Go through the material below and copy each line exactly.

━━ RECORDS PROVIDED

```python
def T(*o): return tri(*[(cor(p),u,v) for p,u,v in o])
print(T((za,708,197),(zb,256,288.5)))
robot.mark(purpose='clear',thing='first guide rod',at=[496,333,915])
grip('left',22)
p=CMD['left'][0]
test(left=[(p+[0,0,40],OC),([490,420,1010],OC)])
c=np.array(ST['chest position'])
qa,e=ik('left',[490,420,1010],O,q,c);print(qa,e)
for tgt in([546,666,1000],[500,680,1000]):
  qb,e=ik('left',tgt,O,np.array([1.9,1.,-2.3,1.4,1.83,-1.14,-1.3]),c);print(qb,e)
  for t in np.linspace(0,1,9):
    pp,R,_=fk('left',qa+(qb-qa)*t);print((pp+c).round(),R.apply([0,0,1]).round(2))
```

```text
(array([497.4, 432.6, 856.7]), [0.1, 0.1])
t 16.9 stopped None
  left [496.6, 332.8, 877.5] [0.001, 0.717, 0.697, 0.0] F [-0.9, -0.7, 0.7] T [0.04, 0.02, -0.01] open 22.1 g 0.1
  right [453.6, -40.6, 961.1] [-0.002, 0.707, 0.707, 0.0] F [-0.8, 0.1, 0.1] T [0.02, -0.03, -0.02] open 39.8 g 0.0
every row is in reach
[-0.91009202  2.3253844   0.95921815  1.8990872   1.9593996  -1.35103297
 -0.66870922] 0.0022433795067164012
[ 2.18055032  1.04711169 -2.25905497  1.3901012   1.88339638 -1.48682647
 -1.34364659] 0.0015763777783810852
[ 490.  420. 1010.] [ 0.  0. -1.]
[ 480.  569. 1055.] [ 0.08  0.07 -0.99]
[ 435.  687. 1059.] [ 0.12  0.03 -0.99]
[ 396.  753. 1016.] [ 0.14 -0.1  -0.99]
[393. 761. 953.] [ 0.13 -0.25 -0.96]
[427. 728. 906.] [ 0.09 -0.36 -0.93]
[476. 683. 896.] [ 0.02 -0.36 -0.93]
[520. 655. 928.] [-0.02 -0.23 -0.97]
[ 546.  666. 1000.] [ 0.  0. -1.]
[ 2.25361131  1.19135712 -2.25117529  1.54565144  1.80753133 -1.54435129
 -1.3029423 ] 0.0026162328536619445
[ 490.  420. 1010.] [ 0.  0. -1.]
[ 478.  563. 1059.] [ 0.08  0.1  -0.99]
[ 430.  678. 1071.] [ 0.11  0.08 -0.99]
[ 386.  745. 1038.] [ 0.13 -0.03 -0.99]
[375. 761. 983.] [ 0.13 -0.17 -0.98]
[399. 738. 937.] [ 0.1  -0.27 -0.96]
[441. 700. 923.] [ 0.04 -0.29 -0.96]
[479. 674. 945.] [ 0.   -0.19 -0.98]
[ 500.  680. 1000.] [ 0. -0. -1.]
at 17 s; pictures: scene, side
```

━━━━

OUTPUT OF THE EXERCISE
```python
def T(*o): return tri(*[(cor(p),u,v) for p,u,v in o])
print(T((za,708,197),(zb,256,288.5)))
robot.mark(purpose='clear',thing='first guide rod',at=[496,333,915])
grip('left',22)
p=CMD['left'][0]
test(left=[(p+[0,0,40],OC),([490,420,1010],OC)])
c=np.array(ST['chest position'])
qa,e=ik('left',[490,420,1010],O,q,c);print(qa,e)
for tgt in([546,666,1000],[500,680,1000]):
  qb,e=ik('left',tgt,O,np.array([1.9,1.,-2.3,1.4,1.83,-1.14,-1.3]),c);print(qb,e)
  for t in np.linspace(0,1,9):
    pp,R,_=fk('left',qa+(qb-qa)*t);print((pp+c).round(),R.apply([0,0,1]).round(2))
```

```text
(array([497.4, 432.6, 856.7]), [0.1, 0.1])
t 16.9 stopped None
  left [496.6, 332.8, 877.5] [0.001, 0.717, 0.697, 0.0] F [-0.9, -0.7, 0.7] T [0.04, 0.02, -0.01] open 22.1 g 0.1
  right [453.6, -40.6, 961.1] [-0.002, 0.707, 0.707, 0.0] F [-0.8, 0.1, 0.1] T [0.02, -0.03, -0.02] open 39.8 g 0.0
every row is in reach
[-0.91009202  2.3253844   0.95921815  1.8990872   1.9593996  -1.35103297
 -0.66870922] 0.0022433795067164012
[ 2.18055032  1.04711169 -2.25905497  1.3901012   1.88339638 -1.48682647
 -1.34364659] 0.0015763777783810852
[ 490.  420. 1010.] [ 0.  0. -1.]
[ 480.  569. 1055.] [ 0.08  0.07 -0.99]
[ 435.  687. 1059.] [ 0.12  0.03 -0.99]
[ 396.  753. 1016.] [ 0.14 -0.1  -0.99]
[393. 761. 953.] [ 0.13 -0.25 -0.96]
[427. 728. 906.] [ 0.09 -0.36 -0.93]
[476. 683. 896.] [ 0.02 -0.36 -0.93]
[520. 655. 928.] [-0.02 -0.23 -0.97]
[ 546.  666. 1000.] [ 0.  0. -1.]
[ 2.25361131  1.19135712 -2.25117529  1.54565144  1.80753133 -1.54435129
 -1.3029423 ] 0.0026162328536619445
[ 490.  420. 1010.] [ 0.  0. -1.]
[ 478.  563. 1059.] [ 0.08  0.1  -0.99]
[ 430.  678. 1071.] [ 0.11  0.08 -0.99]
[ 386.  745. 1038.] [ 0.13 -0.03 -0.99]
[375. 761. 983.] [ 0.13 -0.17 -0.98]
[399. 738. 937.] [ 0.1  -0.27 -0.96]
[441. 700. 923.] [ 0.04 -0.29 -0.96]
[479. 674. 945.] [ 0.   -0.19 -0.98]
[ 500.  680. 1000.] [ 0. -0. -1.]
at 17 s; pictures: scene, side
```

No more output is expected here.